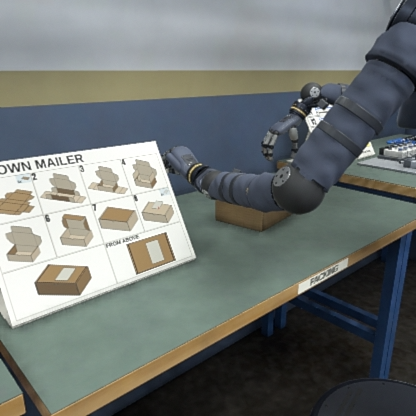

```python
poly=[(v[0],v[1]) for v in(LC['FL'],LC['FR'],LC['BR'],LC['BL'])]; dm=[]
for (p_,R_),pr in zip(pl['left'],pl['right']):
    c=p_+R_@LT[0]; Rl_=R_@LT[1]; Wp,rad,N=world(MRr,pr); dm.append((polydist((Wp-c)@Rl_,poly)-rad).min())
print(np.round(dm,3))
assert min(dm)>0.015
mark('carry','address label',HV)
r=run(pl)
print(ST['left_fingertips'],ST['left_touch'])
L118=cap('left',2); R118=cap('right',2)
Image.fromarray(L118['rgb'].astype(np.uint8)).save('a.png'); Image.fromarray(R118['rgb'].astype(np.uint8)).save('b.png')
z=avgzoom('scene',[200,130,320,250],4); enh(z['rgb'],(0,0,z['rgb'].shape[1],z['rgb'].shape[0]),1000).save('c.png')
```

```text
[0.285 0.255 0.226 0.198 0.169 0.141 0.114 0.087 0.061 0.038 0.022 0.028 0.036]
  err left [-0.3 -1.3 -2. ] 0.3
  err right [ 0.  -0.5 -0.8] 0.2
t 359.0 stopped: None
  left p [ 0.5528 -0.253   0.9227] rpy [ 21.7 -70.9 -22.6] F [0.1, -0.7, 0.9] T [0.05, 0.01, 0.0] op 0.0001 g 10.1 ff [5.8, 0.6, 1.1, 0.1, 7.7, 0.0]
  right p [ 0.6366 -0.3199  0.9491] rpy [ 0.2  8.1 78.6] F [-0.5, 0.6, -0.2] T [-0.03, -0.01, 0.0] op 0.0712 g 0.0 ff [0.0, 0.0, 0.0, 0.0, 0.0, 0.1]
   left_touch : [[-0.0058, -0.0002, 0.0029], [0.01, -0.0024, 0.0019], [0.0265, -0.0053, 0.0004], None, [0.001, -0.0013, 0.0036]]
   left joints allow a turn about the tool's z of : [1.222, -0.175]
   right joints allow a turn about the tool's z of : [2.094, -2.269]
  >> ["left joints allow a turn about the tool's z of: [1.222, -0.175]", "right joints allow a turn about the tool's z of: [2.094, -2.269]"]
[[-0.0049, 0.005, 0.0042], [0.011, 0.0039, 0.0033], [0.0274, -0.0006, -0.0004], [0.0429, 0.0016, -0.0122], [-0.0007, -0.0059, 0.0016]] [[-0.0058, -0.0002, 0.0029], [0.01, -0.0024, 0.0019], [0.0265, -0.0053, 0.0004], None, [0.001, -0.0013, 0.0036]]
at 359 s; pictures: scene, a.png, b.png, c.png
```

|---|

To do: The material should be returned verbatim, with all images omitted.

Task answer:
```python
poly=[(v[0],v[1]) for v in(LC['FL'],LC['FR'],LC['BR'],LC['BL'])]; dm=[]
for (p_,R_),pr in zip(pl['left'],pl['right']):
    c=p_+R_@LT[0]; Rl_=R_@LT[1]; Wp,rad,N=world(MRr,pr); dm.append((polydist((Wp-c)@Rl_,poly)-rad).min())
print(np.round(dm,3))
assert min(dm)>0.015
mark('carry','address label',HV)
r=run(pl)
print(ST['left_fingertips'],ST['left_touch'])
L118=cap('left',2); R118=cap('right',2)
Image.fromarray(L118['rgb'].astype(np.uint8)).save('a.png'); Image.fromarray(R118['rgb'].astype(np.uint8)).save('b.png')
z=avgzoom('scene',[200,130,320,250],4); enh(z['rgb'],(0,0,z['rgb'].shape[1],z['rgb'].shape[0]),1000).save('c.png')
```

```text
[0.285 0.255 0.226 0.198 0.169 0.141 0.114 0.087 0.061 0.038 0.022 0.028 0.036]
  err left [-0.3 -1.3 -2. ] 0.3
  err right [ 0.  -0.5 -0.8] 0.2
t 359.0 stopped: None
  left p [ 0.5528 -0.253   0.9227] rpy [ 21.7 -70.9 -22.6] F [0.1, -0.7, 0.9] T [0.05, 0.01, 0.0] op 0.0001 g 10.1 ff [5.8, 0.6, 1.1, 0.1, 7.7, 0.0]
  right p [ 0.6366 -0.3199  0.9491] rpy [ 0.2  8.1 78.6] F [-0.5, 0.6, -0.2] T [-0.03, -0.01, 0.0] op 0.0712 g 0.0 ff [0.0, 0.0, 0.0, 0.0, 0.0, 0.1]
   left_touch : [[-0.0058, -0.0002, 0.0029], [0.01, -0.0024, 0.0019], [0.0265, -0.0053, 0.0004], None, [0.001, -0.0013, 0.0036]]
   left joints allow a turn about the tool's z of : [1.222, -0.175]
   right joints allow a turn about the tool's z of : [2.094, -2.269]
  >> ["left joints allow a turn about the tool's z of: [1.222, -0.175]", "right joints allow a turn about the tool's z of: [2.094, -2.269]"]
[[-0.0049, 0.005, 0.0042], [0.011, 0.0039, 0.0033], [0.0274, -0.0006, -0.0004], [0.0429, 0.0016, -0.0122], [-0.0007, -0.0059, 0.0016]] [[-0.0058, -0.0002, 0.0029], [0.01, -0.0024, 0.0019], [0.0265, -0.0053, 0.0004], None, [0.001, -0.0013, 0.0036]]
at 359 s; pictures: scene, a.png, b.png, c.png
```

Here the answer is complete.